The truth of it is that — just a few days into Megan Mecado’s 2019 21-Day Writing Challenge — I mislaid my mojo. I completely lost my confidence in my writing ability, convinced myself that nobody wanted to hear what I had to say anyway, and slithered into a minor existential moment.
Except it was a moment that went on to run and run, hoovering up the year month by month and edging my blog closer and closer towards the entirely moribund.
I’m sure there’s some WordPress code somewhere that can attach cobwebs to pages — my blog spent 2019 as a perfect showcase.
But now it’s 2020 and it’s time to regroup.
If I’m honest, I’m still not confident anyone wants to hear what I have to say, but I’m going to say it anyway.

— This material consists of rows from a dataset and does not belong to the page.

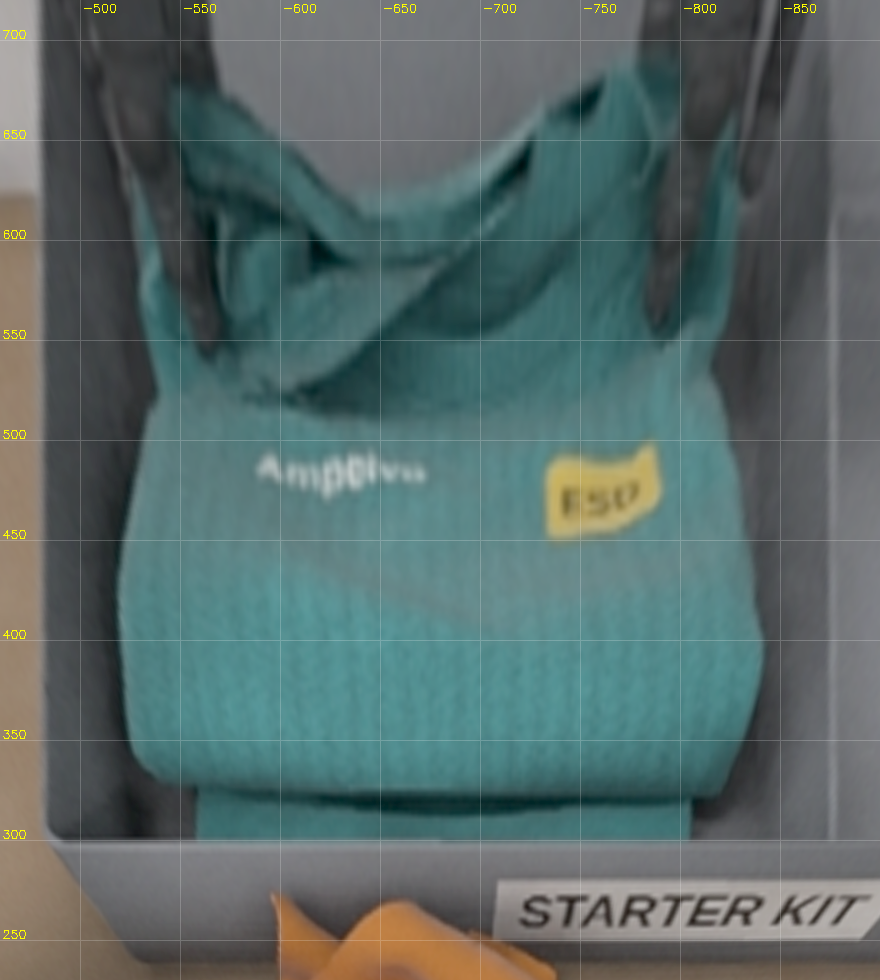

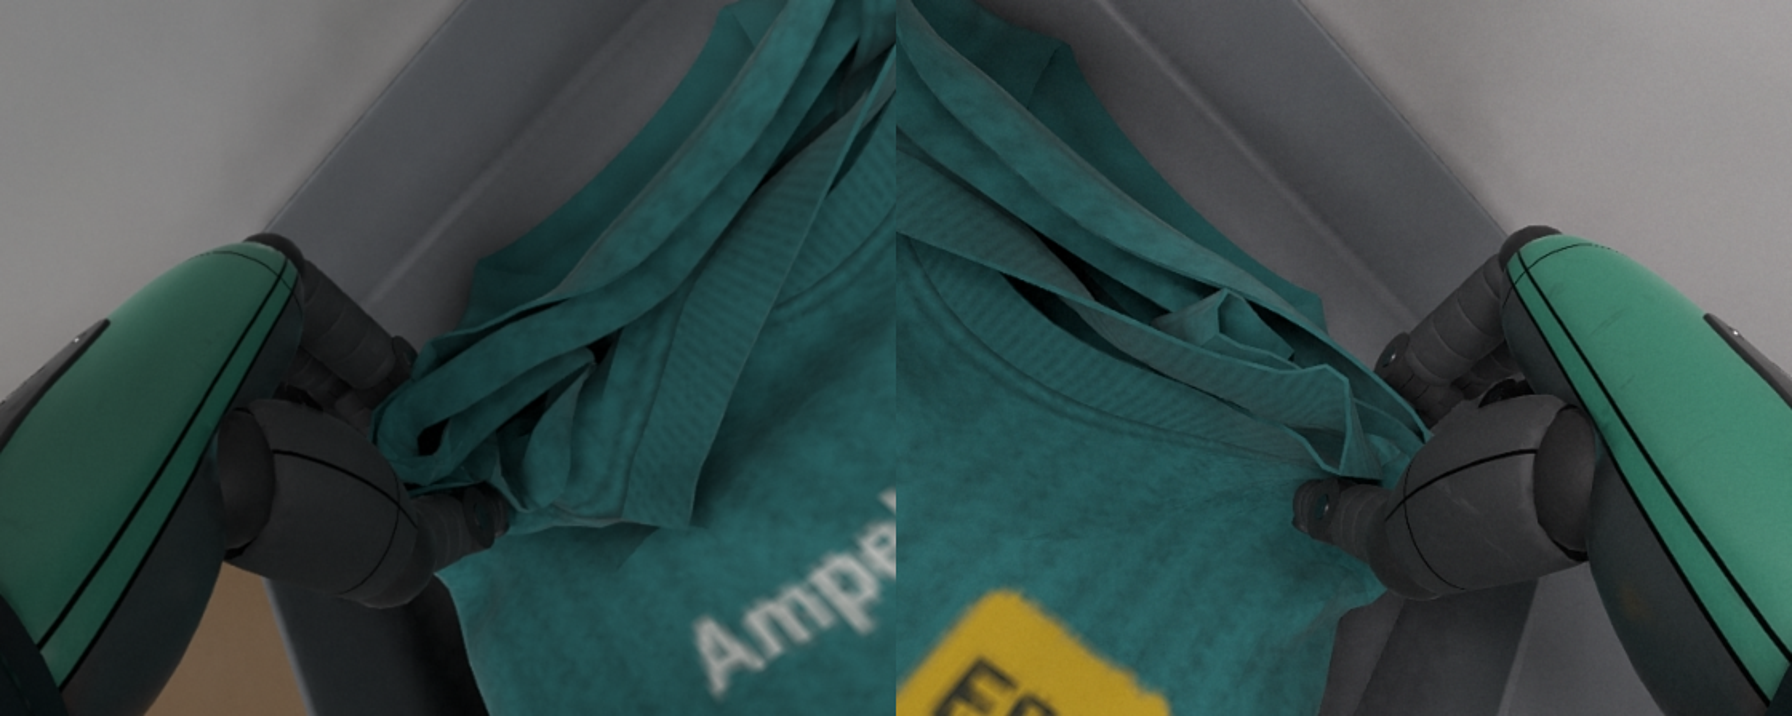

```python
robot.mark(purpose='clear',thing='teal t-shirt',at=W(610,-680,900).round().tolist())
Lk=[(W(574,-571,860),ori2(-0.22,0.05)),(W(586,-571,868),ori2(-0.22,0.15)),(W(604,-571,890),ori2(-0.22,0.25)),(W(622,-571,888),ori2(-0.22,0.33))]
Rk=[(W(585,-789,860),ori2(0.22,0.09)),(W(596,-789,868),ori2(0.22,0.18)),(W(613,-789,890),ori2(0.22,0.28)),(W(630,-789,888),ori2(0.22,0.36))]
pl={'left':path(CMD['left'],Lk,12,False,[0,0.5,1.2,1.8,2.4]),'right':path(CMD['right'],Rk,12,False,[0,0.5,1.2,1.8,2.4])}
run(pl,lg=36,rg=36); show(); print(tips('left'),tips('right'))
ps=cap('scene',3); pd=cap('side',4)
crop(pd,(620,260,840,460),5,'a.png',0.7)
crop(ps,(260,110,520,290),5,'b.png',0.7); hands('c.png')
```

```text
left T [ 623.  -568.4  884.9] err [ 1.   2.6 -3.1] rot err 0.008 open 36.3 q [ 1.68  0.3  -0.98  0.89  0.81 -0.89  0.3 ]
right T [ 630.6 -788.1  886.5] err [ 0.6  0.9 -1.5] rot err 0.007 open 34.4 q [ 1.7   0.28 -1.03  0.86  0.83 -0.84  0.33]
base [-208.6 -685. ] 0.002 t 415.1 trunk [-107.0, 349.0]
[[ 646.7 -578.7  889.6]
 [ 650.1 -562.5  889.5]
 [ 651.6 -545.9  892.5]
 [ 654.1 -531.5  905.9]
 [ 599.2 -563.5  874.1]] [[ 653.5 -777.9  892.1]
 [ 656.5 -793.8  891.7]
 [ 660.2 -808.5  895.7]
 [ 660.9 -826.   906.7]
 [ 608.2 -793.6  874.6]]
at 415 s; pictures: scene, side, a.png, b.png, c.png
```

Once again, I’m being spurred on by Megan’s annual challenge and this time I’ve lined up more than one accountability partner to keep me on track.
My theme this year is 21 Days of Courage, and from tomorrow (28 January 2020) I will be exploring what ‘courage’ has meant to me, means to me, what it is, what it isn’t, what it symbolises, what it hides, and what it reveals.
Starting with finding the courage to edge back out of the shadows, overcome a pernicious fear of failure, park my eternal quest for perfection, and just get writing again.
I haven’t a clue where this year’s journey will take me — Megan’s daily writing prompts are always ingenious and unexpected, so I’m just going to open my head and heart (especially my heart) and see what I find in there.
Day One looms and I do hope you’ll stick with me as I navigate my way — no doubt with varying degrees of insight and success — towards Day 21.
Your feedback, as ever, hugely welcome along the way.